How the Blogosphere actually works

A lot of people know that I’m building a company that processes the blogosphere and I get a LOT of questions about how the blogosphere works, specifically I get asked a lot about how my company and what we do is different than Google. Since it’s such a common question, I thought I would explain how the blogosphere actually works, in lay terms. This post will also serve as the introductory/background post to several posts I want to do about the problems in the blogosphere and the need for changes in the way things work.

First, I need to cover briefly how Google and other web spidering systems work. Basically, Google, Yahoo, Ask, etc use spider bots that download an html (web) page and process the entire page. They do a lot of things in that process, including identifying and logging all the links that are on that page. This allows them to discover yet more pages on the internet. By perpetually logging links and downloading the pages that they link to, they are able to continually discover new content on the internet. They do lots of other things with both the links and the content they find, but this knowing this much will suffice for our purposes right now.

The blogosphere is processed much the same way, but completely differently. :)

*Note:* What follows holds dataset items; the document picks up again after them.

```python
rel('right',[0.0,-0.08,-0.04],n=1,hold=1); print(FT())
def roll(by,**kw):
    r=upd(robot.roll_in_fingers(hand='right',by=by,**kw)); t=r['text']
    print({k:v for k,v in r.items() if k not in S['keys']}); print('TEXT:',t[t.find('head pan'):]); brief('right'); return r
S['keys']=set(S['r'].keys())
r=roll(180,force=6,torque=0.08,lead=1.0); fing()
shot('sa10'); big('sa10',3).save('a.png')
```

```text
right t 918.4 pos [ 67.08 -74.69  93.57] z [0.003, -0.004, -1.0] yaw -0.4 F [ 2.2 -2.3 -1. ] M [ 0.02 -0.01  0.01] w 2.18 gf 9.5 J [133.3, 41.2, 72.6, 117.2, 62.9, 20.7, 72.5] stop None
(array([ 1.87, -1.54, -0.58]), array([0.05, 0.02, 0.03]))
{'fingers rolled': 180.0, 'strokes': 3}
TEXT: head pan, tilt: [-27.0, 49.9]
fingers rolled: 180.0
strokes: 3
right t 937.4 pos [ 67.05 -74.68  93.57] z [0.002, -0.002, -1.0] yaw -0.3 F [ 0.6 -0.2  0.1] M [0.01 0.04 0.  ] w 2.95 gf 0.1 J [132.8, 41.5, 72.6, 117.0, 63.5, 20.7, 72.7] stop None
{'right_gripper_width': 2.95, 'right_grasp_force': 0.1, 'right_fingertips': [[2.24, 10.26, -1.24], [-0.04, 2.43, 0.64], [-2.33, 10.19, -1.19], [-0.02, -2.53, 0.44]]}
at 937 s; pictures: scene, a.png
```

Whenever someone publishes a blog post, it sends out a notification called a Ping to a server on the internet called a Ping Server. A Ping is simply a notification to a ping server that tells it that a new blog post was published on a blog. The Ping Server is a computer on the internet that is configured to just sit and wait for a Ping to come in. That’s pretty much it – as far as your particular blog is concerned. After the Ping has been sent you don’t have to do anything else.

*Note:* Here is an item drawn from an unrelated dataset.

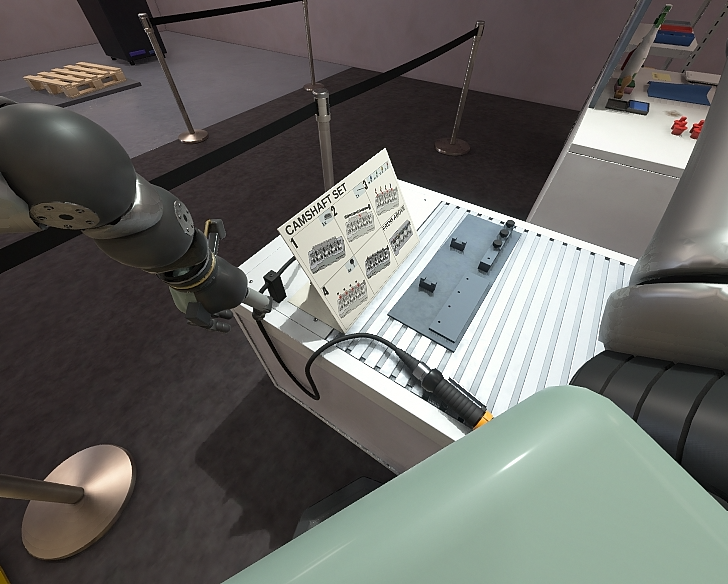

The rest comes in on the other side of the Ping Server. Ping Servers not only listen for Pings, but they also provide a Ping Feed which is an XML file that lists all the Pings that have been received in the last X amount of time.

If you want to process the blogosphere you have to continually download the latest updates from the Ping Servers in a file generally called a changes.xml file. The Changes.xml file is an XML file that has a long list of Pings in it. Depending on the Ping Server, there can be upwards of 30,000 pings in the file per hour. Once the changes.xml file is downloaded, you have to go through each Ping in the file and record it for processing.

Each Ping identifies the url of the blog and/or the url of the RSS file for the blog. Now that you have the Ping, you have to go to the blog and download its RSS feed. The feed can contain anywhere from 1 to 100 posts, if you’ve downloaded the RSS Feed before, you now have to determine which posts in the feed are new and which ones you’ve downloaded before. Once you’ve figured that out, you can extract just the new posts from the RSS feed and store them, or whatever it is you are planning to do with the post (in our case, this is the point where we do pretty much the same thing as Google does).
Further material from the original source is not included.